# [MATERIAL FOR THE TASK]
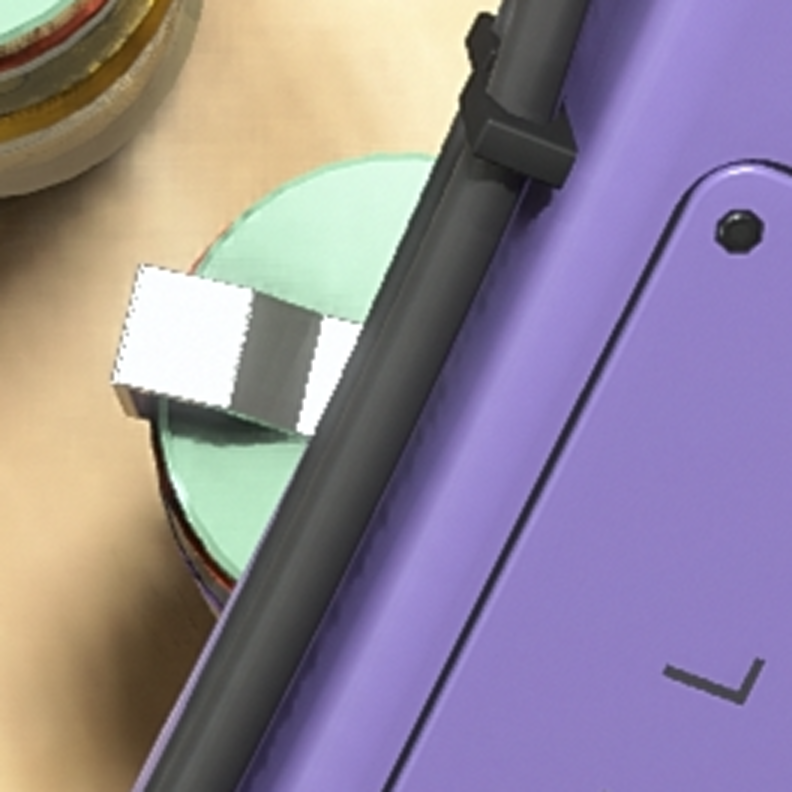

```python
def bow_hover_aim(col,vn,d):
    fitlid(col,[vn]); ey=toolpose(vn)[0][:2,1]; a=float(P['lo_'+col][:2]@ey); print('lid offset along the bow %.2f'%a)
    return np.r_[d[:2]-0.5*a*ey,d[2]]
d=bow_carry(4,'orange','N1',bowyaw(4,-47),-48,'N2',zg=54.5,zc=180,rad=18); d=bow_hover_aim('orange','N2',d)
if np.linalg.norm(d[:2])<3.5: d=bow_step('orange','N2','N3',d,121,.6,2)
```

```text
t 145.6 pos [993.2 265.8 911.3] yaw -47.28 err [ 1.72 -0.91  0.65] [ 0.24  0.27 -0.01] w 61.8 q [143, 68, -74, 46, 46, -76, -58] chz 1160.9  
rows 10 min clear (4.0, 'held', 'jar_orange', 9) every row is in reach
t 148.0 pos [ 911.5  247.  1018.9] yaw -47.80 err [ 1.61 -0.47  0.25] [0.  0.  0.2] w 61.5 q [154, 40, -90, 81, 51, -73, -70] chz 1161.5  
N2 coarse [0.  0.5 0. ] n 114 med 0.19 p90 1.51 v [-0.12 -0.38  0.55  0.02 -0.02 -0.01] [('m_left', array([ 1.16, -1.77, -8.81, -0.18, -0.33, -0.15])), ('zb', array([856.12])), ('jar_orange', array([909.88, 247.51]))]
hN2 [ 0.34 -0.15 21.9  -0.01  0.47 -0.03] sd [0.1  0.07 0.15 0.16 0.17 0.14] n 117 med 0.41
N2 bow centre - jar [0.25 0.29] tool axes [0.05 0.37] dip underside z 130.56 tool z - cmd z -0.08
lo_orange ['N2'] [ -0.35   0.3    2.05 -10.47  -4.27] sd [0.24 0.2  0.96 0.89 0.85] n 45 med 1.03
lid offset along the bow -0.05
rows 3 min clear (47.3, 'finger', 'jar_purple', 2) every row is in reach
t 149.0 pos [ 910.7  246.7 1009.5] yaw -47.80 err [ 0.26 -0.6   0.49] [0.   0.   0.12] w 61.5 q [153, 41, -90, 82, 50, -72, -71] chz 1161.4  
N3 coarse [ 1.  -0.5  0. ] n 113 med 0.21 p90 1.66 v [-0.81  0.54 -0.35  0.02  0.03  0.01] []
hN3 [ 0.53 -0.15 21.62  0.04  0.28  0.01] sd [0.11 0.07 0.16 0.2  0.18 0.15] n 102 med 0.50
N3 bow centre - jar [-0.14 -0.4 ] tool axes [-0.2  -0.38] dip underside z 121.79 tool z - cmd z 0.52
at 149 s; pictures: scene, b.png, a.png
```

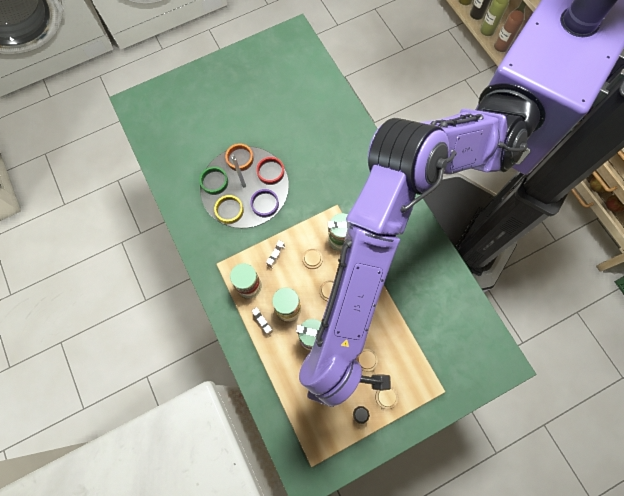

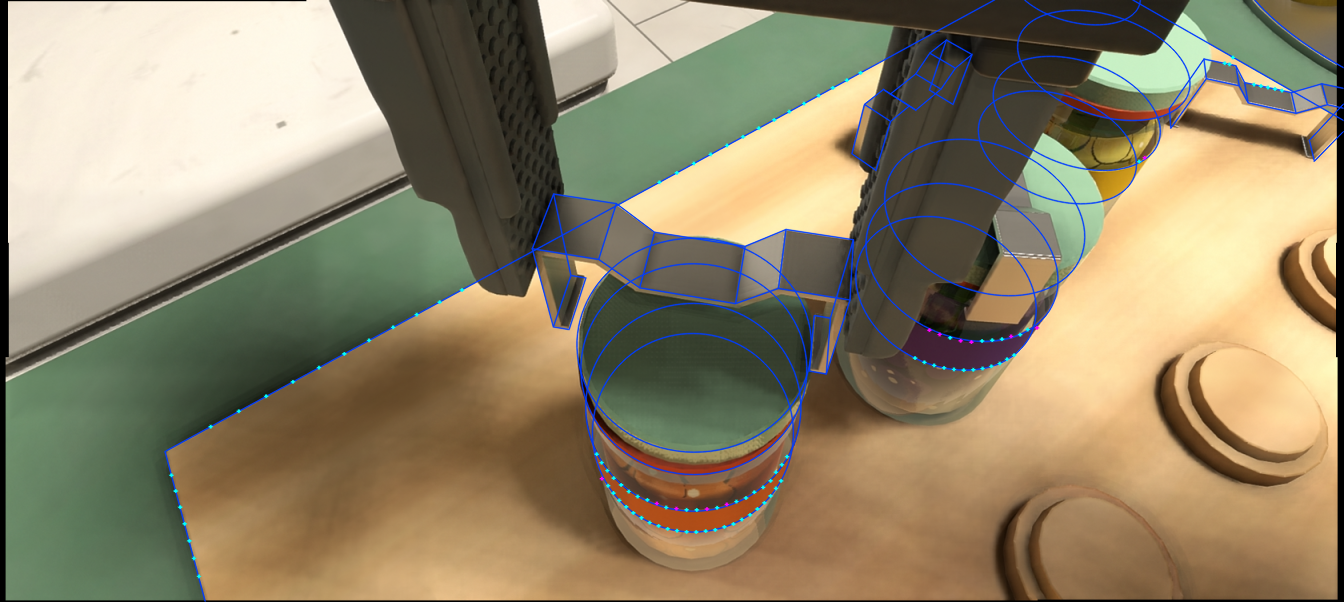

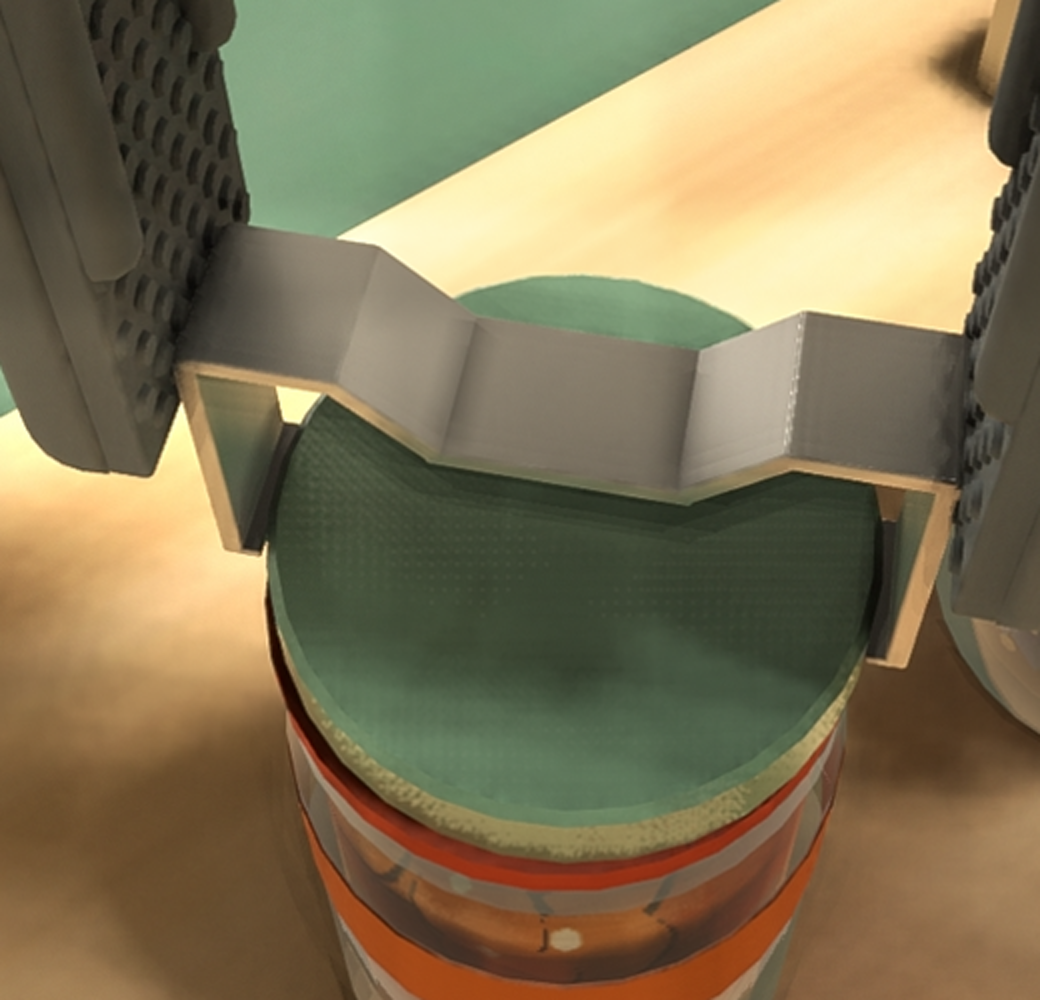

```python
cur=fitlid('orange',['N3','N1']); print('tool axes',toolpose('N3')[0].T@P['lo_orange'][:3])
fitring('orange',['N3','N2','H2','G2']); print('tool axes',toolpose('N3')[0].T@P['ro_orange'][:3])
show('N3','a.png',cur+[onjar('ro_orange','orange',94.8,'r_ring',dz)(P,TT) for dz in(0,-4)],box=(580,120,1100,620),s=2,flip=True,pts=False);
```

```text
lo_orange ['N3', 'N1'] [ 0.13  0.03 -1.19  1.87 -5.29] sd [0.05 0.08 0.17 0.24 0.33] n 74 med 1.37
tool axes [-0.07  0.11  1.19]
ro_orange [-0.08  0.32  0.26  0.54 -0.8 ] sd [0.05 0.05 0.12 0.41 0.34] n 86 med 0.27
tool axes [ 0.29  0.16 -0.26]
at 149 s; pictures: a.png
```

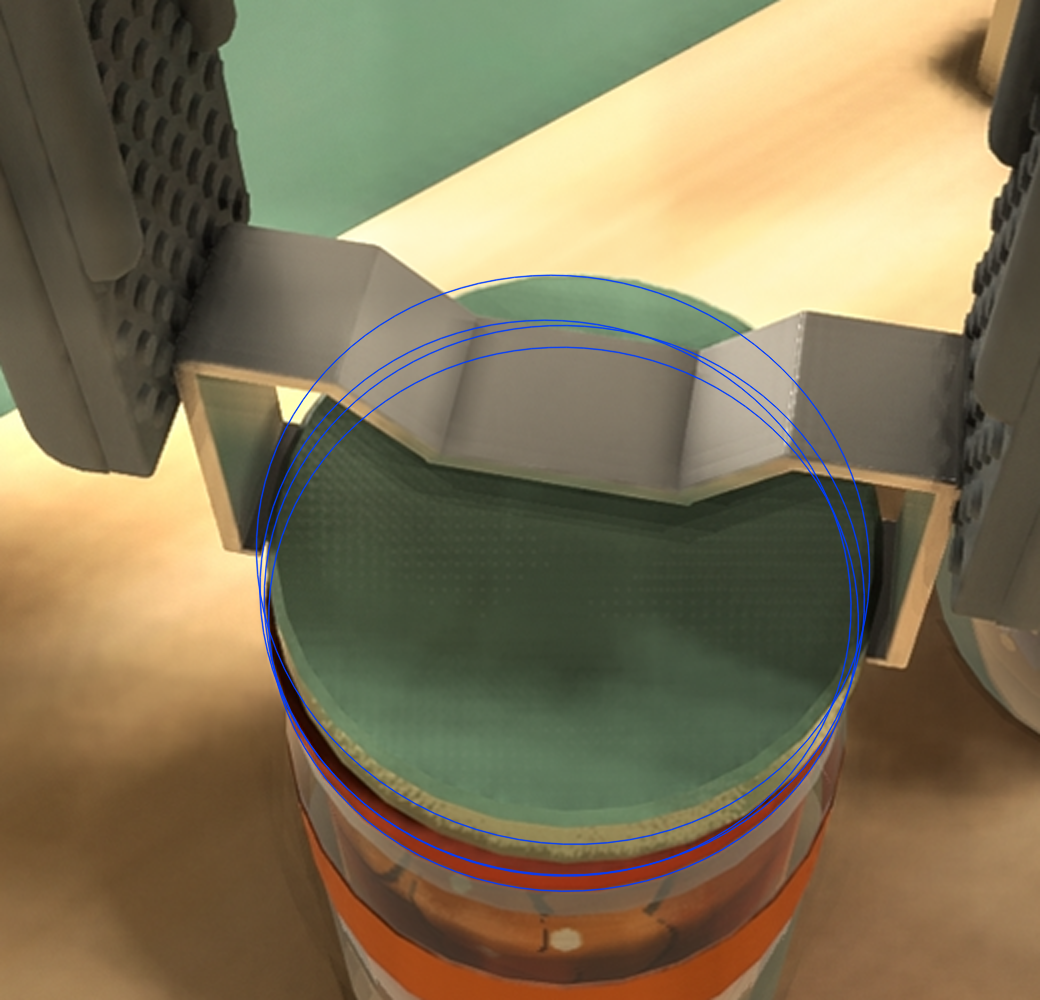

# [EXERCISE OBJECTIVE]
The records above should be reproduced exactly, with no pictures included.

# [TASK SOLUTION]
```python
def bow_hover_aim(col,vn,d):
    fitlid(col,[vn]); ey=toolpose(vn)[0][:2,1]; a=float(P['lo_'+col][:2]@ey); print('lid offset along the bow %.2f'%a)
    return np.r_[d[:2]-0.5*a*ey,d[2]]
d=bow_carry(4,'orange','N1',bowyaw(4,-47),-48,'N2',zg=54.5,zc=180,rad=18); d=bow_hover_aim('orange','N2',d)
if np.linalg.norm(d[:2])<3.5: d=bow_step('orange','N2','N3',d,121,.6,2)
```

```text
t 145.6 pos [993.2 265.8 911.3] yaw -47.28 err [ 1.72 -0.91  0.65] [ 0.24  0.27 -0.01] w 61.8 q [143, 68, -74, 46, 46, -76, -58] chz 1160.9  
rows 10 min clear (4.0, 'held', 'jar_orange', 9) every row is in reach
t 148.0 pos [ 911.5  247.  1018.9] yaw -47.80 err [ 1.61 -0.47  0.25] [0.  0.  0.2] w 61.5 q [154, 40, -90, 81, 51, -73, -70] chz 1161.5  
N2 coarse [0.  0.5 0. ] n 114 med 0.19 p90 1.51 v [-0.12 -0.38  0.55  0.02 -0.02 -0.01] [('m_left', array([ 1.16, -1.77, -8.81, -0.18, -0.33, -0.15])), ('zb', array([856.12])), ('jar_orange', array([909.88, 247.51]))]
hN2 [ 0.34 -0.15 21.9  -0.01  0.47 -0.03] sd [0.1  0.07 0.15 0.16 0.17 0.14] n 117 med 0.41
N2 bow centre - jar [0.25 0.29] tool axes [0.05 0.37] dip underside z 130.56 tool z - cmd z -0.08
lo_orange ['N2'] [ -0.35   0.3    2.05 -10.47  -4.27] sd [0.24 0.2  0.96 0.89 0.85] n 45 med 1.03
lid offset along the bow -0.05
rows 3 min clear (47.3, 'finger', 'jar_purple', 2) every row is in reach
t 149.0 pos [ 910.7  246.7 1009.5] yaw -47.80 err [ 0.26 -0.6   0.49] [0.   0.   0.12] w 61.5 q [153, 41, -90, 82, 50, -72, -71] chz 1161.4  
N3 coarse [ 1.  -0.5  0. ] n 113 med 0.21 p90 1.66 v [-0.81  0.54 -0.35  0.02  0.03  0.01] []
hN3 [ 0.53 -0.15 21.62  0.04  0.28  0.01] sd [0.11 0.07 0.16 0.2  0.18 0.15] n 102 med 0.50
N3 bow centre - jar [-0.14 -0.4 ] tool axes [-0.2  -0.38] dip underside z 121.79 tool z - cmd z 0.52
at 149 s; pictures: scene, b.png, a.png
```




```python
cur=fitlid('orange',['N3','N1']); print('tool axes',toolpose('N3')[0].T@P['lo_orange'][:3])
fitring('orange',['N3','N2','H2','G2']); print('tool axes',toolpose('N3')[0].T@P['ro_orange'][:3])
show('N3','a.png',cur+[onjar('ro_orange','orange',94.8,'r_ring',dz)(P,TT) for dz in(0,-4)],box=(580,120,1100,620),s=2,flip=True,pts=False);
```

```text
lo_orange ['N3', 'N1'] [ 0.13  0.03 -1.19  1.87 -5.29] sd [0.05 0.08 0.17 0.24 0.33] n 74 med 1.37
tool axes [-0.07  0.11  1.19]
ro_orange [-0.08  0.32  0.26  0.54 -0.8 ] sd [0.05 0.05 0.12 0.41 0.34] n 86 med 0.27
tool axes [ 0.29  0.16 -0.26]
at 149 s; pictures: a.png
```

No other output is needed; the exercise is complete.